Dissociation of B1 RNA/Pol II by TFIIF requires both subunits of TFIIF. (A) Both RAP30 and RAP74 are required to facilitate the dissociation of B1 RNA from Pol II. Dissociation assays were performed as described in the legend to Fig. 1C. Two experiments were performed, and representative data are shown. (B) Plot of the EMSA data shown in panel A.

FIG. 5.

TFIIF facilitates the dissociation of scAlu RNA from Pol II. (A) TFIIF supershifts and destabilizes the scAlu RNA/Pol II complex.
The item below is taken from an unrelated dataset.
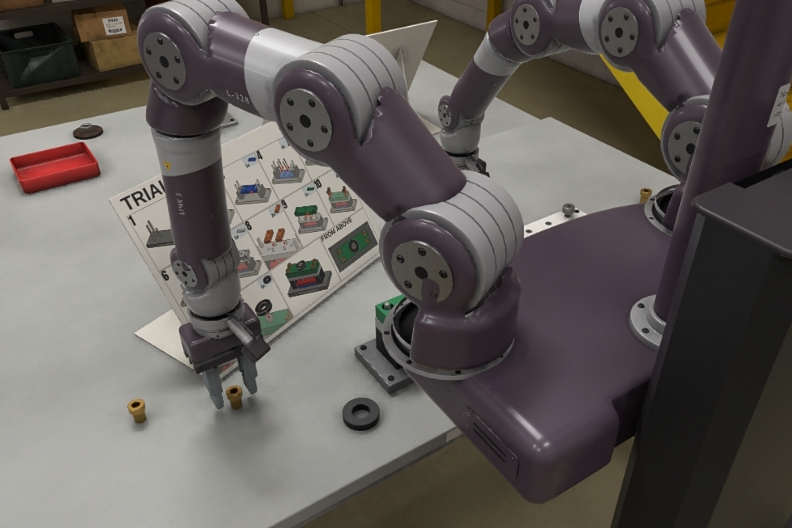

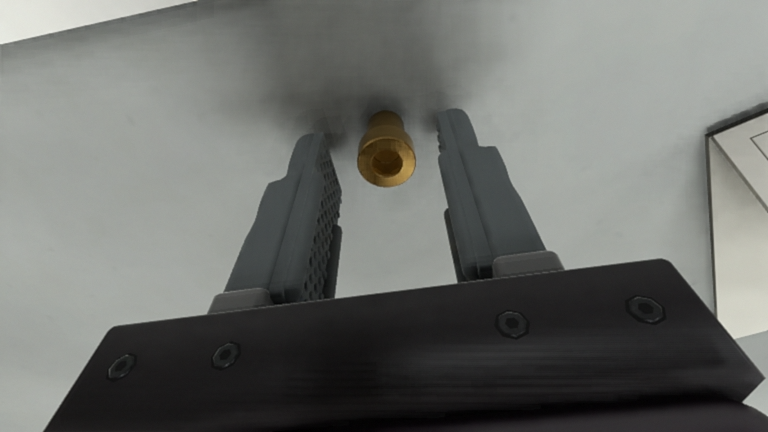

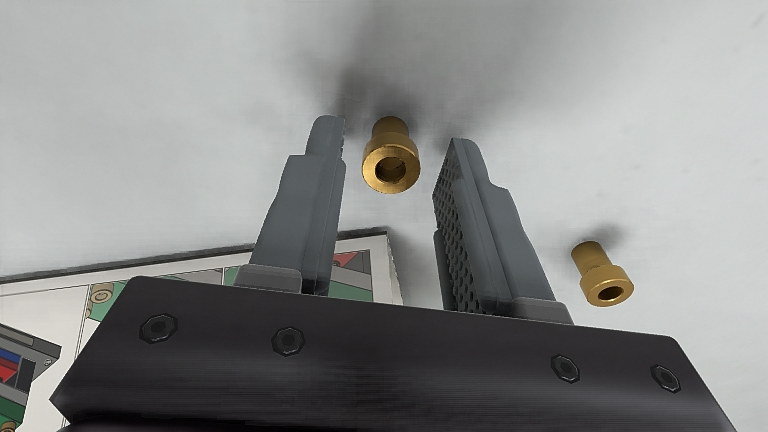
Dissociation assays were performed as described in the legend to Fig. 1C. Two experiments were performed, and representative data are shown. (B) The relative fraction of ncRNA bound was quantified, averaged between two experiments, and plotted against time. The error bars represent the ranges in the measurements.

FIG. 6.

The addition of a repression domain from Alu RNA onto B1 RNA stabilizes its interaction with Pol II in the presence of TFIIF. Dissociation assays with Pol II or Pol II/TFIIF were performed as described in the legend to Fig. 1C using the following four ncRNAs: B1 RNA, B1-A RNA, B1-L RNA, and B1 RNA plus the isolated A region. The relative fraction of ncRNA bound was quantified, averaged between two experiments, and plotted against time. The error bars represent the ranges in the measurements.